Wednesday

Cough drop

Time spent in airports and train stations has begun to seem a lot like visiting an additional country called 'Terminus' (French pronunciation please). There are the unintelligible but important announcements, the general sense of resignation amongst the populace, the mystifying signage and machines which do the opposite of what they say they do. Or perhaps I've just been reading too much Walser.

One experience I'm not eager to repeat is catching the Eurostar underneath the Channel. It was very claustrophobic and reminded me horribly of being inside the Great Pyramid where you wonder whether all the re-breathed oxygen is ever going to be enough to go round.

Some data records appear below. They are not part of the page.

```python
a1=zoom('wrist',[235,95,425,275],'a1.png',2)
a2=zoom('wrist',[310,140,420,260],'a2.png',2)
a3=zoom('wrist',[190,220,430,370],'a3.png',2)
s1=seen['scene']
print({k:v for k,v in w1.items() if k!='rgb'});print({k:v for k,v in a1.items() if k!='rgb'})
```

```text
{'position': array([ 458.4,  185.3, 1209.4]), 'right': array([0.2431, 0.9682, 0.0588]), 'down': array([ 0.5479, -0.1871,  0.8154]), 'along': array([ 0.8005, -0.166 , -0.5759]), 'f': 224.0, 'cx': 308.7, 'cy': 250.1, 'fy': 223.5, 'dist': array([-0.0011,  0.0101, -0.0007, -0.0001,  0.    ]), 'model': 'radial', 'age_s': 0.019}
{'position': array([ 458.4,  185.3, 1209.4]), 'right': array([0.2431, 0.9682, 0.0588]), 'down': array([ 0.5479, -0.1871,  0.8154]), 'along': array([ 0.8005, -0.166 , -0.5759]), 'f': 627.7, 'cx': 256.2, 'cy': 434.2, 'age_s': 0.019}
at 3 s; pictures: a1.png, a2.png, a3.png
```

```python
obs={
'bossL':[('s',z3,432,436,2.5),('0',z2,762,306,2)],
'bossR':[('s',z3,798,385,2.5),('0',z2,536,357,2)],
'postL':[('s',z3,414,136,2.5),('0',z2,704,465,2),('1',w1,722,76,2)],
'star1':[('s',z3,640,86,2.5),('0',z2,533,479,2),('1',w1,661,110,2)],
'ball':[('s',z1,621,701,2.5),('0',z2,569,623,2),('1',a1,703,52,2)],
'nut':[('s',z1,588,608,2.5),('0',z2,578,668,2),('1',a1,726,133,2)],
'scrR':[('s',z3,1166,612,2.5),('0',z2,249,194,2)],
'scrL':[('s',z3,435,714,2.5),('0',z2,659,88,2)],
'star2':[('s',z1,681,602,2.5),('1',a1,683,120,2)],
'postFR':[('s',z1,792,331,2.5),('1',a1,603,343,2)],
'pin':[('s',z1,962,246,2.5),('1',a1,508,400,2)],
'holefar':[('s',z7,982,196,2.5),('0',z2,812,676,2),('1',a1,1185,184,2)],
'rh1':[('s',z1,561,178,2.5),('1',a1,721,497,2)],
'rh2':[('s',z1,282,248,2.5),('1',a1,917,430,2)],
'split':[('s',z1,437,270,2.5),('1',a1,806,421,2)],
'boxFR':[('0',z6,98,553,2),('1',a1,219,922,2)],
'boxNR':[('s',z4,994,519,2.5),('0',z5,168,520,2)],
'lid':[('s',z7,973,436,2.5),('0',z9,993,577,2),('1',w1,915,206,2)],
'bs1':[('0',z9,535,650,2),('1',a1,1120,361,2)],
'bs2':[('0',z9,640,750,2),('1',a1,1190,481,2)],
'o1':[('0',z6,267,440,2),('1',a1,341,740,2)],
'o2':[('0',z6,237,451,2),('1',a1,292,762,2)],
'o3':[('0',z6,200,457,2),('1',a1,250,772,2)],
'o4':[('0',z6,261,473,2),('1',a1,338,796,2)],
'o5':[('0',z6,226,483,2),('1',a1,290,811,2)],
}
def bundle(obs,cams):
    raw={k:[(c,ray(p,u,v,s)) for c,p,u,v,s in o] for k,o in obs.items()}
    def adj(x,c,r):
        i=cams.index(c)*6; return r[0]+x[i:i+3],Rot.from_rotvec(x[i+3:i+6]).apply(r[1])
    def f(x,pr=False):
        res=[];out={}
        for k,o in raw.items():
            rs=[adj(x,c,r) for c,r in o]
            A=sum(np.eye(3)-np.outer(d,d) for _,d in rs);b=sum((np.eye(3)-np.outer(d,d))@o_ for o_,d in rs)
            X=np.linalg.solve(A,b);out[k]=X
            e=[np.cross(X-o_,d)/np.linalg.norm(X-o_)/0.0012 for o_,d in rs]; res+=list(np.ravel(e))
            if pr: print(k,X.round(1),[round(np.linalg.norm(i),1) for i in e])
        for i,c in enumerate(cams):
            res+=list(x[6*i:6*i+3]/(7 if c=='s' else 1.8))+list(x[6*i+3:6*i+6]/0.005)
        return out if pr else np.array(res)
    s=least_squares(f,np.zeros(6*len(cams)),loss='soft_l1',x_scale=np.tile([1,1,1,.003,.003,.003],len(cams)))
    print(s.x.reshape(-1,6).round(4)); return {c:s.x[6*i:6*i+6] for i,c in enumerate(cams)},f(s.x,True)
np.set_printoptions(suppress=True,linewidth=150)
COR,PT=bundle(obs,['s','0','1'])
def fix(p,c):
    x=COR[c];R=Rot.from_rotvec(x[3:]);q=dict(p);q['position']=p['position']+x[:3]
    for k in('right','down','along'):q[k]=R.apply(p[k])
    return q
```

The Beauvoir Hotel in Paris, which of course I selected on the basis of its name, didn't turn out to be at all bad, in spite of its situation at the bleaker end of the Boulevard St Michel. It sits right above Port Royal on the RER, which took me everywhere I wanted to go, including directly from the Gare du Nord and much more easily than if I'd used the Metro.





It's also very close to the Catacombes, a place I've considered visiting for years but never quite wanted to enough. This might be as close as I ever get.



The Beauvoir didn't seem to have any definable connection with Simone de, although I did wonder if the peculiar sausage roll pillow might be a leftover from some pre-war sleeping arrangement. Other than that the Beavoir also had CNN so I gulped down a bit more of the credit crunch.

Being in Paris is always the same for me, whichever boulevard or avenue I happen to be on. The trees are the only thing that make it different. At the moment the trees are Autumnal, although the day temperature was not particularly cold, especially encased in the splendid Milanese fur.











On Sunday I had lunch with various people I've got to know over the years at St George's (rue August Vacquerie, handily close to Charles de Gaulle Etoille and the Arc de Triomphe). Turning up intermittently has made me into a regular in some way and generally triggers off the same 'Australian' jokes I've now been hearing from our English cousins since the 70s. These jokes generally turn upon our collective single-figure IQ and frightful vowels. It's tempting to go along with all this in deference to the great Sir Les and Dame Edna, but I did refuse to repeat a joke about bison, pointing out that I personally do know how to pronounce the word 'basin'.


It was good to return to the Tuscan sun but not to my Florentine cough. The choice has been stark - being cold and damp, or coughing non-stop. On consideration coughing has my vote. And I'm hoping to shed it back into the pollution it came from. But it didn't stop me from eating lots more extremely good food, listening to a gypsy band, or walking up the steps to San Mineato, the monastery which overlooks Florence and from which I was able to take some parting shots:







And the walk back into the Centre, which took surprisingly little time, brought us along the banks of the Arno. I finally crossed the Ponte Vecchio, and visited Santa Croce, the two things I didn't want not to have done.








So now it's back to 'Terminus' for an extended visit and then to my own large warm house where I hope finally to vanquish my cough.